Harga Bitcoin Tembus $75.000, Sentimen Bullish Menguat

Harga Bitcoin Tembus $75.000, Sentimen Bullish Menguat

Harga Bitcoin naik menembus $75.000 pada Senin malam, melanjutkan pemulihan kuat yang telah mendorong harga aset kripto tersebut naik hampir 25% dari level terendah pada Februari. Kenaikan ini juga kembali memicu sentimen bullish di pasar kripto.

Kripto terbesar di dunia itu berhasil melewati level psikologis $75.000 selama jam perdagangan di Amerika Serikat, setelah beberapa minggu bergerak dalam kisaran harga yang sempit. Level ini merupakan harga tertinggi Bitcoin sejak awal Februari, sekaligus mencerminkan meningkatnya minat investor terhadap aset berisiko di pasar global.

Sebelumnya, harga Bitcoin sempat turun ke sekitar $63.000 pada Februari ketika ketegangan geopolitik meningkat akibat Iran–Israel War. Sejak saat itu, harga mulai pulih secara bertahap seiring stabilnya kondisi makroekonomi dan kembalinya kepercayaan investor.

Dalam periode yang sama, Bitcoin juga mengungguli kinerja aset tradisional seperti Gold dan indeks saham S&P 500.

Sentimen pasar turut membaik selama akhir pekan setelah muncul tanda-tanda meredanya ketegangan di sekitar Strait of Hormuz, salah satu jalur pengiriman minyak paling penting di dunia. Dua kapal tanker komersial dilaporkan melewati jalur tersebut pada Minggu untuk pertama kalinya sejak konflik dimulai, setelah Iran menyatakan pembatasan pelayaran hanya berlaku bagi kapal yang terkait dengan pihak lawannya.

Permintaan korporasi terhadap Bitcoin meningkat

Minat perusahaan terhadap Bitcoin juga terus meningkat. Pada Senin, perusahaan yang dipimpin Michael Saylor, yaitu Strategy, mengungkapkan telah membeli 22.337 Bitcoin tambahan senilai sekitar $1,57 miliar.

Dengan pembelian tersebut, total kepemilikan Bitcoin perusahaan mencapai 761.068 BTC, dengan nilai pasar sekitar $50 miliar.

Minat institusional juga meningkat di tingkat global. Perusahaan investasi yang terdaftar di Tokyo, Metaplanet, baru-baru ini berhasil mengumpulkan sekitar $255 juta dari investor global untuk mempercepat strategi treasury Bitcoin mereka. Pendanaan tersebut bahkan bisa meningkat menjadi lebih dari $530 juta melalui penerbitan warrant tambahan untuk pembelian Bitcoin di masa depan.

Pasar masih berhati-hati

Meski harga sedang naik, sebagian pelaku pasar masih berhati-hati untuk menyebut ini sebagai breakout besar.
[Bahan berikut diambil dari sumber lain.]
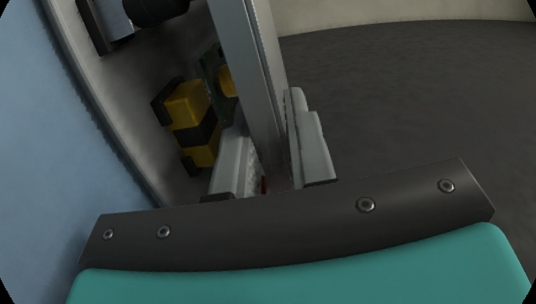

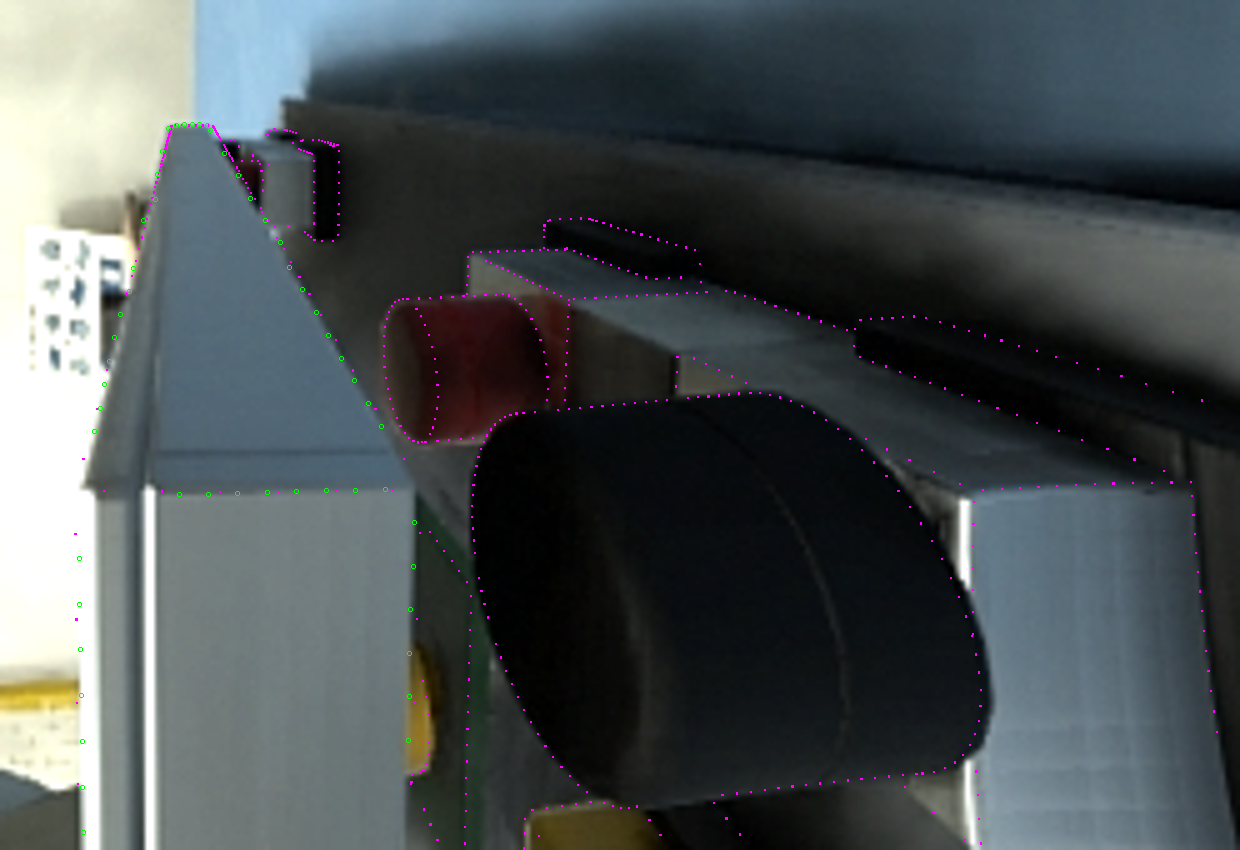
Bitcoin sebelumnya juga sempat mengalami beberapa kenaikan serupa selama bear market kripto 2022, sebelum akhirnya jatuh ke bawah $16.000 setelah runtuhnya bursa kripto FTX.

Saat ini, para trader fokus memantau apakah Bitcoin mampu bertahan di atas level $75.000. Jika level tersebut mampu dipertahankan, harga berpotensi naik menuju $80.000, yang sebelumnya menjadi area support penting sebelum koreksi pada awal 2026.

Sementara itu, CEO Strike, Jack Mallers, menilai struktur pasar saat ini masih mendukung akumulasi jangka panjang. Ia bahkan menyarankan investor untuk “menyalakan DCA”, yaitu strategi dollar-cost averaging, di mana investor membeli Bitcoin secara rutin dalam jumlah tetap tanpa terlalu memperhatikan fluktuasi harga.

Menurut Mallers, Bitcoin saat ini diperdagangkan di dekat area support historis penting, dan periode konsolidasi yang panjang sering kali menjadi kesempatan baik bagi investor untuk mengakumulasi aset sebelum pergerakan pasar besar berikutnya.